After forming a layer of the compound by spraying or coating at a rate of 50 to 1000 g/ ^m2 , another metal sheet is superimposed on the surface of this layer of the compound, and the laminate is heated and pressurized. A method for manufacturing a metal composite sheet, characterized by: 2. A method for producing a metal composite sheet consisting of a metal sheet and a polyethylene resin sheet that are bonded to each other via a crosslinked polyethylene resin layer, the method comprising pulverizing pellets of water-crosslinkable polyethylene resin containing hydrolyzable organic silane. , particle size 0.3~0.8mm
A water-crosslinkable polyethylene resin powder is prepared, and 0.05 to 10 parts by weight of a silanol condensation catalyst and 2.5 to 10 parts by weight of water are added to the water-crosslinkable polyethylene resin powder based on 100 parts by weight of the powder. , a powder or slurry formulation is prepared, and the above formulation is sprayed or applied onto the surface of a metal sheet at a rate of 50 to 1000 g/m ² to form a layer of the formulation, and then a layer of this formulation is formed. A method for producing a metal composite sheet, which comprises laminating a polyethylene resin sheet on the surface of the metal composite sheet, and heating and pressing the laminate. 3. A method for producing a metal composite sheet consisting of a metal sheet, a polyethylene resin sheet, and a metal sheet sequentially bonded via crosslinked polyethylene resin layers, the method comprising: forming pellets of a water-crosslinkable polyethylene resin containing a hydrolyzable organic silane; is pulverized to produce a water-crosslinkable polyethylene resin powder with a particle size of 0.3 to 0.8 mm, and to this water-crosslinkable polyethylene resin powder, 0.05 to 10 parts by weight of a silanol condensation catalyst and 2.5 parts by weight per 100 parts by weight of the powder are added. ~10 parts by weight of water to make a powder or slurry formulation, and apply 50~10 parts of the above formulation on the surface of a metal sheet.

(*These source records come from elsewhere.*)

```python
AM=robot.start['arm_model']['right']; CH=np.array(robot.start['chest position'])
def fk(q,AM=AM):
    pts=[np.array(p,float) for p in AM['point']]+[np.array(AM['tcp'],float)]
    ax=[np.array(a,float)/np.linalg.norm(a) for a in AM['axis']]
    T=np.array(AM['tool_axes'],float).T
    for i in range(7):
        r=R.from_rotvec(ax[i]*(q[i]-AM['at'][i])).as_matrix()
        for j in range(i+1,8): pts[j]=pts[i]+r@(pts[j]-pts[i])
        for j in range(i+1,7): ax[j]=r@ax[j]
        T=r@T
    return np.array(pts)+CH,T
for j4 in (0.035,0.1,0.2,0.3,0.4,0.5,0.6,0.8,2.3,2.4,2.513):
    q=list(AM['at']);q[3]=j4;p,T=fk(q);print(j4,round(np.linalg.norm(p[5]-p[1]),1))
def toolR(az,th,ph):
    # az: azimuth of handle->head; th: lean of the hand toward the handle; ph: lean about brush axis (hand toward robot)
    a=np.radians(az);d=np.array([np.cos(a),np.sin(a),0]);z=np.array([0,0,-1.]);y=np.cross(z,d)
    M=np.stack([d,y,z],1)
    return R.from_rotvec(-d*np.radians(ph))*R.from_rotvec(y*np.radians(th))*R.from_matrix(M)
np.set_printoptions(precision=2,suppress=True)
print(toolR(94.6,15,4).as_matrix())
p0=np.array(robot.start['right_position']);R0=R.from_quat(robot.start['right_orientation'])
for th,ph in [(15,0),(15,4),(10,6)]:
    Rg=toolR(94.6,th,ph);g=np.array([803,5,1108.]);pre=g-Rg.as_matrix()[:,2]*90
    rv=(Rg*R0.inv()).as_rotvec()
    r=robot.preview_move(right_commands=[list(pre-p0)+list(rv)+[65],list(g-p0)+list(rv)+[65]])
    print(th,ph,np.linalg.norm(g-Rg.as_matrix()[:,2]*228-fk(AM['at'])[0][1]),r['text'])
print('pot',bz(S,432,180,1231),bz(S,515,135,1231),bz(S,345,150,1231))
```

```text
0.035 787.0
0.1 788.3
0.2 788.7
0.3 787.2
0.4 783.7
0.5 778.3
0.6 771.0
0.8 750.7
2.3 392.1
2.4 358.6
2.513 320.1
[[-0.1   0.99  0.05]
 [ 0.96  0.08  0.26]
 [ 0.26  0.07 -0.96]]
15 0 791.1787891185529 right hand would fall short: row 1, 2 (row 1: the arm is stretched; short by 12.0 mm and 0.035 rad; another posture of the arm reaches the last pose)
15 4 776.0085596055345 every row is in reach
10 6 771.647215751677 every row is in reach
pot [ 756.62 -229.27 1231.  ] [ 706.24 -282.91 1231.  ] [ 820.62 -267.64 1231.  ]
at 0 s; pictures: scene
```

After spraying or coating at a rate of 1000 g/m ² to form a layer of the compound, a polyethylene resin sheet is superimposed on the surface of the layer of this compound, and a layer of the above compound is further placed on the surface of this polyethylene resin sheet. After forming 1, on the surface of the layer of this formulation,
A method for producing a metal composite sheet, which is characterized by stacking two metal sheets on top of each other and heating and pressing the laminate.